Ele usa sua bengala para apagar uma luz e entra em uma briga – apenas para ser eliminado. Bloom o revive e o leva de volta a sua casa, onde eles se sentam e conversam, tomando café até altas horas da madrugada.

No capítulo final, Bloom volta para a cama com a mulher, Molly. Nós temos um monólogo final do ponto de vista dela. A sequência de palavras é famosa, pois é totalmente desprovida de pontuação. As palavras fluem como um pensamento longo e cheio.

Contando a história

É claro que o resumo não diz muito sobre o que o livro realmente é. A maior força de Ulisses é a maneira como é contada. O surpreendente fluxo de consciência de Joyce oferece uma perspectiva única sobre os eventos do dia; Vemos as ocorrências da perspectiva interior de Bloom, Daedalus e Molly. Mas Joyce também expande o conceito de fluxo de consciência.

Seu trabalho é um experimento, onde ele brinca amplamente e descontroladamente com técnicas narrativas. Alguns capítulos se concentram em uma representação fônica de seus eventos; alguns são mock-historical; um capítulo é contado em forma epigramática; outro é apresentado como um drama. Nestes vôos de estilo, Joyce dirige a história de numerosos pontos de vista linguísticos e psicológicos.

Com seu estilo revolucionário, Joyce sacode as fundações do realismo literário. Afinal, não há uma multiplicidade de maneiras de contar uma história? Qual o caminho certo?

Podemos nos fixar em qualquer maneira verdadeira de abordar o mundo?

A estrutura

A experimentação literária também está ligada a uma estrutura formal que está conscientemente ligada à jornada mítica contada na Odisséia de Homero ( Ulisses é o nome romano do personagem central desse poema).

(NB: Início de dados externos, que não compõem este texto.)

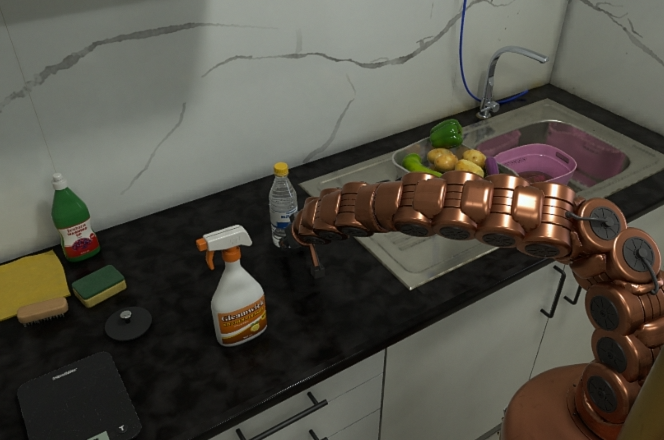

A jornada do dia é dada uma ressonância mítica, como Joyce mapeou os eventos do romance para episódios que ocorrem na Odisséia.

Ulisses é frequentemente publicado com uma tabela de paralelos entre o romance e o poema clássico; e, o esquema também oferece insights sobre o uso experimental de Joyce da forma literária, bem como alguma compreensão de quanto planejamento e concentração foram para a construção de Ulisses.

Intoxicante, poderoso, muitas vezes incrivelmente desconcertante, Ulisses é provavelmente o apogeu da experimentação do modernismo com o que pode ser criado através da linguagem.

Ulysses é um tour de force por um escritor verdadeiramente grande e um desafio para a integralidade na compreensão da linguagem que poucos poderiam igualar.

A novela é brilhante e taxativa. Mas, Ulisses muito merece o seu lugar no panteão de verdadeiramente grandes obras de arte.